Fang’s expertise is widely recognized. He is the recipient of the ICCAD 10 Year Retrospective Most Influential Paper Award (2025), three best paper awards (FPL 2024 Stamatis Vassiliadis Best Paper, TCAD 2019 Donald O. Pederson Best Paper, and MEMSYS 2017 Best Paper), four best paper nominees (ICCAD 2025, FCCM 2025, HPCA 2017 and ISPASS 2018), and had a highlighted paper in the FPGA 2021 Special Issue in ACM TRETS. He is also the recipient of prominent funding awards including a Natural Sciences and Engineering Research Council of Canada (NSERC) Alliance Award (2020) and a Canada Foundation for Innovation John R. Evans Leaders Fund (CFI JELF) Award (2019).
Fang’s work in software-defined hardware acceleration with the full-stack approach will further strengthen our research in the computer engineering, VLSI, and circuits area, and extend multidisciplinary collaborations with colleagues both within and outside the department.
Zeinolabedinzadeh joins ECE from Arizona State University (ASU). He earned his doctoral degree from Georgia Institute of Technology (Georgia Tech) on chip-scale high-speed circuit design at millimeter-wave (mmW) and terahertz (THz) frequencies for extreme environments such as space electronics. He went on to conduct research as a postdoctoral research associate at Georgia Tech on electronic-photonic integrated circuit design, a new and developing area of technology.

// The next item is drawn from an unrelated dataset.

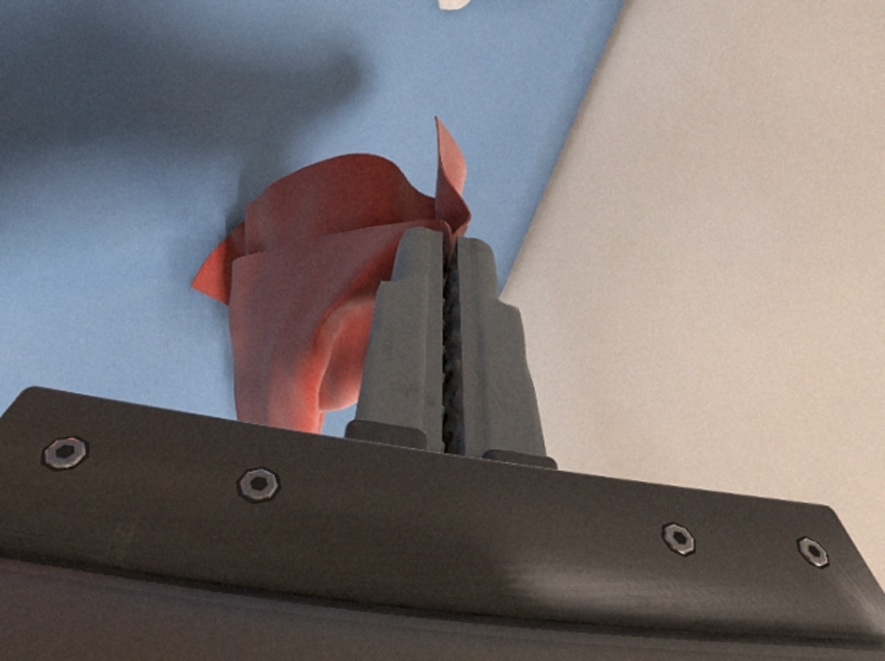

Zeinolabedinzadeh’s research interests include high speed integrated circuit design such as low SWaP-C transceiver front-ends for wireless and wireline applications such as 5G/6G, radar, positioning, navigation and timing (PNT), distributed coherent radio systems, and imaging. He has over 15 years of experience in the design and development of chip-scale radio frequency front-end components and full transceiver circuits for communication, sensing, ranging and imaging applications. At ASU, he founded and led the mmW, THz, and Photonics (MTP) Lab with prototyping and measurement capabilities ranging from MHz to 500+ GHz frequencies. Circuits developed at the lab include full transceiver front-end at 5G mmW bands (28 GHz) for cellular applications, radiation hardened W-band (94 GHz) transceiver, Electronic-Photonic high power transmitter (DC-50 GHz), fully integrated D-band (120 GHz) transceiver with antenna on-chip, 220-230 GHz sideband separating spectrometer (developed in collaboration with NASA), transceiver circuits above 300 GHz, and THz imagers at frequencies above 400 GHz.

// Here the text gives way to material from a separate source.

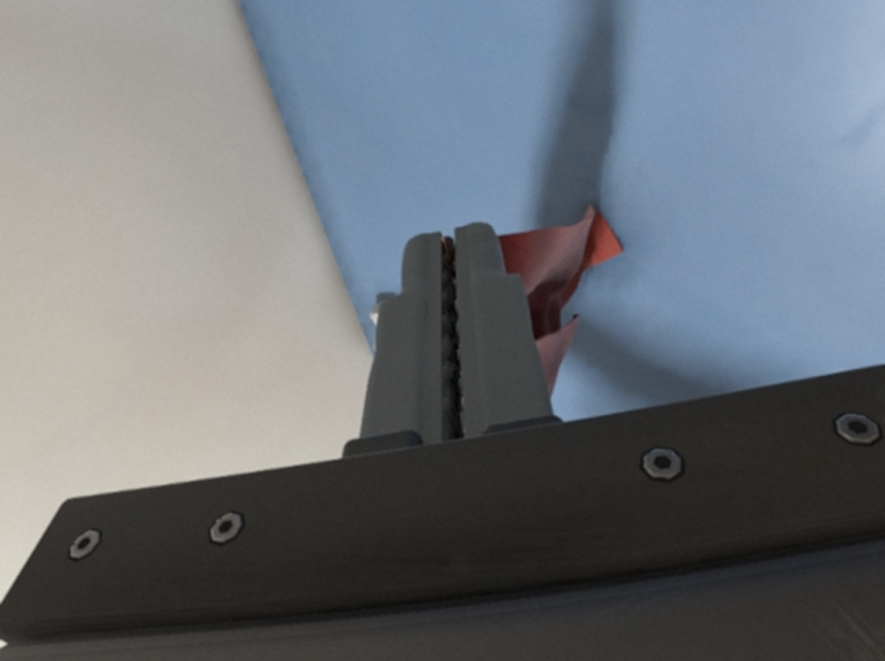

He is a recipient of several prestigious awards including the DARPA Young Faculty, and Office of Navy Research (ONR) Young Investigator awards.
Zeinolabedinzadeh’s expertise in developing high speed microelectronic hardware for wireless and wireline systems will significantly strengthen ECE’s existing strengths in wireless systems, sensing, bioelectronic devices as well as devices built on new magnetic materials. His contributions will enhance the department's capabilities in prototyping advanced chip-scale circuits and systems on mainstream silicon technologies as well as new materials for a variety of new applications including nextG communications, wideband data transfer for AI, bio applications, automotive radar, positioning and navigation systems and microwave imaging.